Monochloramine directly modulates Ca(2+)-activated K(+) channels in rabbit colonic muscularis mucosae

Abstract

Background & aims: Mesenteric ischemia, infection, and inflammatory bowel disease may eventuate in severe colitis, complicated by toxic megacolon with impending intestinal perforation. Monochloramine (NH(2)Cl) is a membrane-permeant oxidant generated during colitis by the large amount of ambient luminal NH(3) in the colon. Reactive oxygen metabolites can modulate smooth muscle ion channels and thereby affect colonic motility, which is markedly impaired in colitis.
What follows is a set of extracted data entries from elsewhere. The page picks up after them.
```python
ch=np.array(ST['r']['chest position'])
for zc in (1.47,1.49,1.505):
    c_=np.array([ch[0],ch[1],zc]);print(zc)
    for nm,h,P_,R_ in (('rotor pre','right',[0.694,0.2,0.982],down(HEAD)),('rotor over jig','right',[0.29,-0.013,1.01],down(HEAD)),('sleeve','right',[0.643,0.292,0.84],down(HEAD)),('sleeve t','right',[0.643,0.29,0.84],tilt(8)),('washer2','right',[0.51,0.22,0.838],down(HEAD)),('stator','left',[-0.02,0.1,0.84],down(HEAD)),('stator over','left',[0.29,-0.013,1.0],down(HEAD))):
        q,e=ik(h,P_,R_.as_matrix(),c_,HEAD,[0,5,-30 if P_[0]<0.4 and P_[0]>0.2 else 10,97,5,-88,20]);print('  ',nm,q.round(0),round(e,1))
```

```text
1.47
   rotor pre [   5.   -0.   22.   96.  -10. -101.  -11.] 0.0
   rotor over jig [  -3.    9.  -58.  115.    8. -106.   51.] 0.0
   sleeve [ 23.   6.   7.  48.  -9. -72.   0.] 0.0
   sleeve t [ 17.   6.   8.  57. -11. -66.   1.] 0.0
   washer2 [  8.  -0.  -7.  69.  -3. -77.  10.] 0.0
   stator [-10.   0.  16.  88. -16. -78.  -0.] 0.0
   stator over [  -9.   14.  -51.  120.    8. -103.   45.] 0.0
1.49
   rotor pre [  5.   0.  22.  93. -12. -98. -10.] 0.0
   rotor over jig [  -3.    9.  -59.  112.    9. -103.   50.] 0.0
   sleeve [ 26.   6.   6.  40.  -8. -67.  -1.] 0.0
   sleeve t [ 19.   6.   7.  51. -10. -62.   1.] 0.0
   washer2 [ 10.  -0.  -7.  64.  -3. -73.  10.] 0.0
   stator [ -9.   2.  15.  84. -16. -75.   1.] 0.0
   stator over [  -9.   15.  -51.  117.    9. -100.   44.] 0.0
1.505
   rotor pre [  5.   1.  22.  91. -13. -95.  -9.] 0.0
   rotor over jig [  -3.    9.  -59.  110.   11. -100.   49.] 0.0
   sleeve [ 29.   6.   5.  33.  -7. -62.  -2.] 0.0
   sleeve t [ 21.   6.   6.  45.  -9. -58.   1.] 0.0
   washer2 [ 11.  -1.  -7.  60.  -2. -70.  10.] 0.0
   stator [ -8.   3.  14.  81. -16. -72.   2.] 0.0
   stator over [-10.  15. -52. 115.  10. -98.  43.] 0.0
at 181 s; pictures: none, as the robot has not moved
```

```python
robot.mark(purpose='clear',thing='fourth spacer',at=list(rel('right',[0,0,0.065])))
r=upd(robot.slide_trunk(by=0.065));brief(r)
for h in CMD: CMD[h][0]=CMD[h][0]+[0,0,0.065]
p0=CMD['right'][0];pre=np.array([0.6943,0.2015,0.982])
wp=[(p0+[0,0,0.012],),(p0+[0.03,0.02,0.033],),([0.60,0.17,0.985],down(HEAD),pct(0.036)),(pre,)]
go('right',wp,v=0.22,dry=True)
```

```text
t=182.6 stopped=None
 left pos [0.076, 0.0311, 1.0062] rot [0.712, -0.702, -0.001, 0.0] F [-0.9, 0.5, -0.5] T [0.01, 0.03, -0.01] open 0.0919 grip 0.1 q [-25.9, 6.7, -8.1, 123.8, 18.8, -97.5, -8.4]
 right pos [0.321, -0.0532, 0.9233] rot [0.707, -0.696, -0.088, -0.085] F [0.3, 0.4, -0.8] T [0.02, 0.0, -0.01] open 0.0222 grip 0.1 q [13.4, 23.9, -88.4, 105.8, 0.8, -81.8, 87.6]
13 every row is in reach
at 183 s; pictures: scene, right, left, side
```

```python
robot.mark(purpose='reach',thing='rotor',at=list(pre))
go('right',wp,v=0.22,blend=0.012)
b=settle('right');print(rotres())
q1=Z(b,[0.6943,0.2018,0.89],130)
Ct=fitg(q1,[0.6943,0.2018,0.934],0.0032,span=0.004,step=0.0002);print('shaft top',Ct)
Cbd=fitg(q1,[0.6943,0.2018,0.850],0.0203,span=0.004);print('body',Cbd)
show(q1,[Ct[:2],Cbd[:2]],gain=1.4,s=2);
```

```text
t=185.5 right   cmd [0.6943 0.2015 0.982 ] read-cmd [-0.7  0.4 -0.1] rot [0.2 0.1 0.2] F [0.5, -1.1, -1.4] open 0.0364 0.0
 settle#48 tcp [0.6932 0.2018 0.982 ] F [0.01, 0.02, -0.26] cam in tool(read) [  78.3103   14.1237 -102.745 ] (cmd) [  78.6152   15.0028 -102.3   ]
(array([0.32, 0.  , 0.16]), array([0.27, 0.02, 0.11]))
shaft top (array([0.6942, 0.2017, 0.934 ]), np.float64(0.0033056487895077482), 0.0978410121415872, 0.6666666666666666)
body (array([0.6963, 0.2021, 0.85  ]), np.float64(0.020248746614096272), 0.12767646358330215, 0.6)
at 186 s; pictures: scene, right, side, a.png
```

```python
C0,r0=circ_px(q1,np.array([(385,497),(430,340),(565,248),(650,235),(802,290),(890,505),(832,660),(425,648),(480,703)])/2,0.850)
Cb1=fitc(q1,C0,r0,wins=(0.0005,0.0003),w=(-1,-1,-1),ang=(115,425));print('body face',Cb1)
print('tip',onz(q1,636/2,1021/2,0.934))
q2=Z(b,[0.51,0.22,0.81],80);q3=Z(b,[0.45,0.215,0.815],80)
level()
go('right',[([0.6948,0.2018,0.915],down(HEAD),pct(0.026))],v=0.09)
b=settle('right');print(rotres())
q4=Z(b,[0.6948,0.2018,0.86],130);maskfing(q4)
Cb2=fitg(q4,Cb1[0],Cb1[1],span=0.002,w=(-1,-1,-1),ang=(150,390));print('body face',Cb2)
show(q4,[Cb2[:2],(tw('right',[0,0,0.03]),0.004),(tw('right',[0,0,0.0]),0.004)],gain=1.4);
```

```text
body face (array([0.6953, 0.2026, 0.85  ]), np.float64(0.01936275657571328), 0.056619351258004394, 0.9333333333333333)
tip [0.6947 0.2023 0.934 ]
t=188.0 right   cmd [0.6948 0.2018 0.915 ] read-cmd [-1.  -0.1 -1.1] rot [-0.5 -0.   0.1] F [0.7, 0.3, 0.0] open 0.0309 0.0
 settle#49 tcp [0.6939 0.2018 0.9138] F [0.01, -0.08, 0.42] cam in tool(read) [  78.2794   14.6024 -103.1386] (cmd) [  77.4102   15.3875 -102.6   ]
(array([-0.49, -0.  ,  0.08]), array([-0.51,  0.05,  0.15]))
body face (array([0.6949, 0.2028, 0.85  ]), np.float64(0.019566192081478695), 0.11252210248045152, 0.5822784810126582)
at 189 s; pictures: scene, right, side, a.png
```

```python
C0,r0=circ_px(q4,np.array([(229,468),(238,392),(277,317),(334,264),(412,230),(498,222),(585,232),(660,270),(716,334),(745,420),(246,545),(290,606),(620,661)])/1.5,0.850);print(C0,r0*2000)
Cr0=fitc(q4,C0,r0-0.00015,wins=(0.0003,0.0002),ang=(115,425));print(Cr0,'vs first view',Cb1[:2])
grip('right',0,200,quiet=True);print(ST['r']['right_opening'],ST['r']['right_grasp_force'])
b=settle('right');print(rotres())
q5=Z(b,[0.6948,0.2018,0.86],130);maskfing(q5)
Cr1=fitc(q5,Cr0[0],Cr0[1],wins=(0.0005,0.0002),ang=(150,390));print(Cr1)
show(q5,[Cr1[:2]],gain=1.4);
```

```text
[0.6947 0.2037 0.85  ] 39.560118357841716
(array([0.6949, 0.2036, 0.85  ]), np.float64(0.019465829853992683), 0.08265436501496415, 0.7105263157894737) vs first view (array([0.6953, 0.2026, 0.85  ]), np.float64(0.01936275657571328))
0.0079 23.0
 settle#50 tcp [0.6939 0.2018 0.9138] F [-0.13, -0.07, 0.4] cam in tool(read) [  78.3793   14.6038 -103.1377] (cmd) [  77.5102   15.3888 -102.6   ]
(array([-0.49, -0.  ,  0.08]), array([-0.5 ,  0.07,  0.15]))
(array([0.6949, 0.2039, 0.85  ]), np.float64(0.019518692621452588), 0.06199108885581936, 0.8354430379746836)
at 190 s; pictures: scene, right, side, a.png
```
Methods: Effects of NH(2)Cl on ionic currents in the innermost smooth muscle layer of the colon, the tunica muscularis mucosae, were examined using the patch clamp technique. Membrane potential in whole tissue strips was measured using high-resistance microelectrodes.

Results: Whole cell voltage clamp experiments showed that NH(2)Cl (3-30 micromol/L) enhanced outward currents in a dose-dependent manner, increasing currents more than 8-fold at a test potential of +30 mV. Tail current analysis showed that the currents enhanced by NH(2)Cl were K(+) currents. Inhibition by tetraethylammonium and iberiotoxin suggested that these currents represented activation of large-conductance, Ca(2+)-activated K(+) channels. The membrane-impermeant oxidant taurine monochloramine, however, had no effect on whole cell currents. Single-channel studies in inside-out patches showed that NH(2)Cl increased open probability of a 257-pS channel in symmetrical (140 mmol/L) K(+). In the presence of NH(2)Cl, the steady-state voltage dependence of activation was shifted by -22 mV to the left with no change in the single-channel amplitude. The sulfhydryl alkylating agent N-ethylmaleimide prevented NH(2)Cl-induced channel activation. NH(2)Cl also hyperpolarized intact muscle strips, an effect blocked by iberiotoxin.

Conclusions: NH(2)Cl, at concentrations expected to be found during colitis, may contribute to smooth muscle dysfunction by a direct oxidant effect on maxi K(+) channels.